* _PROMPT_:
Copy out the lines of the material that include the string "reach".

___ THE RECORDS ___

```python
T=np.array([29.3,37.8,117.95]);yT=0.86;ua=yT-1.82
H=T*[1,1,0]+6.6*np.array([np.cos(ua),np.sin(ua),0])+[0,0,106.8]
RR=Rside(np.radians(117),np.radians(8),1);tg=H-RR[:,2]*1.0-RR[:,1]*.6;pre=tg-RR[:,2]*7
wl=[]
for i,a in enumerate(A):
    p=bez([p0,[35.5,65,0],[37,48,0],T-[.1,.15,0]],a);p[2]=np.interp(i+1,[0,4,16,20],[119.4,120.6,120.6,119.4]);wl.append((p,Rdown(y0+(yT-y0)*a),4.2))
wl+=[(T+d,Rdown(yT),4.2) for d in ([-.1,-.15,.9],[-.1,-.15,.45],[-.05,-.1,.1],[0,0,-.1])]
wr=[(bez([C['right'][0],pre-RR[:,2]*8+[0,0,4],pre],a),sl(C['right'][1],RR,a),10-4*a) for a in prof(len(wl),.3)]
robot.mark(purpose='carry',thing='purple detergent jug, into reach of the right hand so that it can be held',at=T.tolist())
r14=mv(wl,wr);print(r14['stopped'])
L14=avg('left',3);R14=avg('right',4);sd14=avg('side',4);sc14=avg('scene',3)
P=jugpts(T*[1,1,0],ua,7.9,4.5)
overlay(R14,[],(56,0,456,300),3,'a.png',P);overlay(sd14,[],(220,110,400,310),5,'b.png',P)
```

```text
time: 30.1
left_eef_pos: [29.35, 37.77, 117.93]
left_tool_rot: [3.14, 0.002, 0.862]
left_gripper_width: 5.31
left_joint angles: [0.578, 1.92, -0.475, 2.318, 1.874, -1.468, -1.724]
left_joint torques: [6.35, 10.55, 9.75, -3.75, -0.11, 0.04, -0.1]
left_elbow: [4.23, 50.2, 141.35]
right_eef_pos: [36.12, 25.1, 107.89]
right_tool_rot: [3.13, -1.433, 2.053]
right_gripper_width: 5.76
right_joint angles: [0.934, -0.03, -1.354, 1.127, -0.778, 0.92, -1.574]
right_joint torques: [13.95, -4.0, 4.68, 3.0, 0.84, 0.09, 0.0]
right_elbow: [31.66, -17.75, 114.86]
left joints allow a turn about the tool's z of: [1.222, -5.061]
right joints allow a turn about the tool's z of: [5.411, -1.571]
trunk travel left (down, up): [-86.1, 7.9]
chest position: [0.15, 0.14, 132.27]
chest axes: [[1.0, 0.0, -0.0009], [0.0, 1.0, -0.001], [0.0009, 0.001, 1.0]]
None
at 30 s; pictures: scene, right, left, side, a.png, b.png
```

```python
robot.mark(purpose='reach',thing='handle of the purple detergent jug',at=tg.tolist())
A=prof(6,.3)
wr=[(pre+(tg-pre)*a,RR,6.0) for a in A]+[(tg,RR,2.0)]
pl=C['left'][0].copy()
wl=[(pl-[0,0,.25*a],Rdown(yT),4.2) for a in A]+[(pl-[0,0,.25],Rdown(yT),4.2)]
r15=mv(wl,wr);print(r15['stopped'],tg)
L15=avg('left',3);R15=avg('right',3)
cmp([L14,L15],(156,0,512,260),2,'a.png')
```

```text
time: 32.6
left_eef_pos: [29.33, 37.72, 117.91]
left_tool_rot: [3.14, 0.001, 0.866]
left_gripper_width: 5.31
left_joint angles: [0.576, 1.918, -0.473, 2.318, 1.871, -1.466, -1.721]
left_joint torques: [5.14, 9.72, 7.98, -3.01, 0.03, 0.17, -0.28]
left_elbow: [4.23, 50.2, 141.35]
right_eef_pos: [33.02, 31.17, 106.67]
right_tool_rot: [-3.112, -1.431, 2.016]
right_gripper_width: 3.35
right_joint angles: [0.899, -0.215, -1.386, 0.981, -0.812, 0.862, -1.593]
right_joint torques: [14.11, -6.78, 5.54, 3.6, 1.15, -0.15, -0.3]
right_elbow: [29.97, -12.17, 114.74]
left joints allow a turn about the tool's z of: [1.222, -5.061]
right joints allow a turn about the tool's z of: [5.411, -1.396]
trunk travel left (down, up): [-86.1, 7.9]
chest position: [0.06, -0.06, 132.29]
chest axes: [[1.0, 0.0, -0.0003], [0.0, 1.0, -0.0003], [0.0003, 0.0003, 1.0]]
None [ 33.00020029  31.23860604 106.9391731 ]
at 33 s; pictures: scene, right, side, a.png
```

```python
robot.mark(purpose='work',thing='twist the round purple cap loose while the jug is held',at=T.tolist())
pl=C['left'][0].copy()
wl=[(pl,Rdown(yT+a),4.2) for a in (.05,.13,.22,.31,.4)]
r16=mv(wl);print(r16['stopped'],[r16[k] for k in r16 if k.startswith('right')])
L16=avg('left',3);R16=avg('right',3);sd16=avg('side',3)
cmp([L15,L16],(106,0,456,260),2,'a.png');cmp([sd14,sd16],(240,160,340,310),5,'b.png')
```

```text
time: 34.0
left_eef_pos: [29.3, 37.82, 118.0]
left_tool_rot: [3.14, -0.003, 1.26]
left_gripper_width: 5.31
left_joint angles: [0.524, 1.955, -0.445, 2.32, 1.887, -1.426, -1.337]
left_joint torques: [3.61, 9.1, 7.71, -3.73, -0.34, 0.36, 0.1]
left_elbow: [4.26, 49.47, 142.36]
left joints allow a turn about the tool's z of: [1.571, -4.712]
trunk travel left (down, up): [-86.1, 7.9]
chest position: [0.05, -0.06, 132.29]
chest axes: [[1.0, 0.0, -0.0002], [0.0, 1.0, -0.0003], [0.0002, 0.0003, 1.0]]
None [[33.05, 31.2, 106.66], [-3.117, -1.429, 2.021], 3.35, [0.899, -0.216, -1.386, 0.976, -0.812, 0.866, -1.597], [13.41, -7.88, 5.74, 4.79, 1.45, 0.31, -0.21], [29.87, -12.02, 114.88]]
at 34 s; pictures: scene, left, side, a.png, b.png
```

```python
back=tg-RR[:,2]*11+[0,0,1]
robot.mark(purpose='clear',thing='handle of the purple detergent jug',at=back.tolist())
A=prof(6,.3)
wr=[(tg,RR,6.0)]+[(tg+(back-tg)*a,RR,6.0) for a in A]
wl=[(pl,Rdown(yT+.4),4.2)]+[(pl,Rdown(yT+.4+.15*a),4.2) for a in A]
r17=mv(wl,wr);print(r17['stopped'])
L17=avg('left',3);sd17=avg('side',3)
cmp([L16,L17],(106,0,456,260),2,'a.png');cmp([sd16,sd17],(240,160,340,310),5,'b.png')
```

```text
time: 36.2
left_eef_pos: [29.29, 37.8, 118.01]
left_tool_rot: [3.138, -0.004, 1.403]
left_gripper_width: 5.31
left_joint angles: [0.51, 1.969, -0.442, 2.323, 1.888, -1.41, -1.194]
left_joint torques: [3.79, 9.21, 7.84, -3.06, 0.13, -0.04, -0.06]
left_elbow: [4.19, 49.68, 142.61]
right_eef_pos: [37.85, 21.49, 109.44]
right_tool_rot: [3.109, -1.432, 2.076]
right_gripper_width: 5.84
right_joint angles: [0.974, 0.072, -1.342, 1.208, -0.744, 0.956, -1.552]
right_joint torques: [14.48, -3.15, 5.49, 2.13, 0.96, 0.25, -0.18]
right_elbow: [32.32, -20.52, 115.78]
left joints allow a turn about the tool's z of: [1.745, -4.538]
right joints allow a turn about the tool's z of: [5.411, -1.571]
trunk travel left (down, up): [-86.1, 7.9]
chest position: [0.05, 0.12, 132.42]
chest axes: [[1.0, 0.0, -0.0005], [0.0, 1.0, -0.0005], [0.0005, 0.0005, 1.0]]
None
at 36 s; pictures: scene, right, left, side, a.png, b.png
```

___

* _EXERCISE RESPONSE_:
robot.mark(purpose='carry',thing='purple detergent jug, into reach of the right hand so that it can be held',at=T.tolist())
robot.mark(purpose='reach',thing='handle of the purple detergent jug',at=tg.tolist())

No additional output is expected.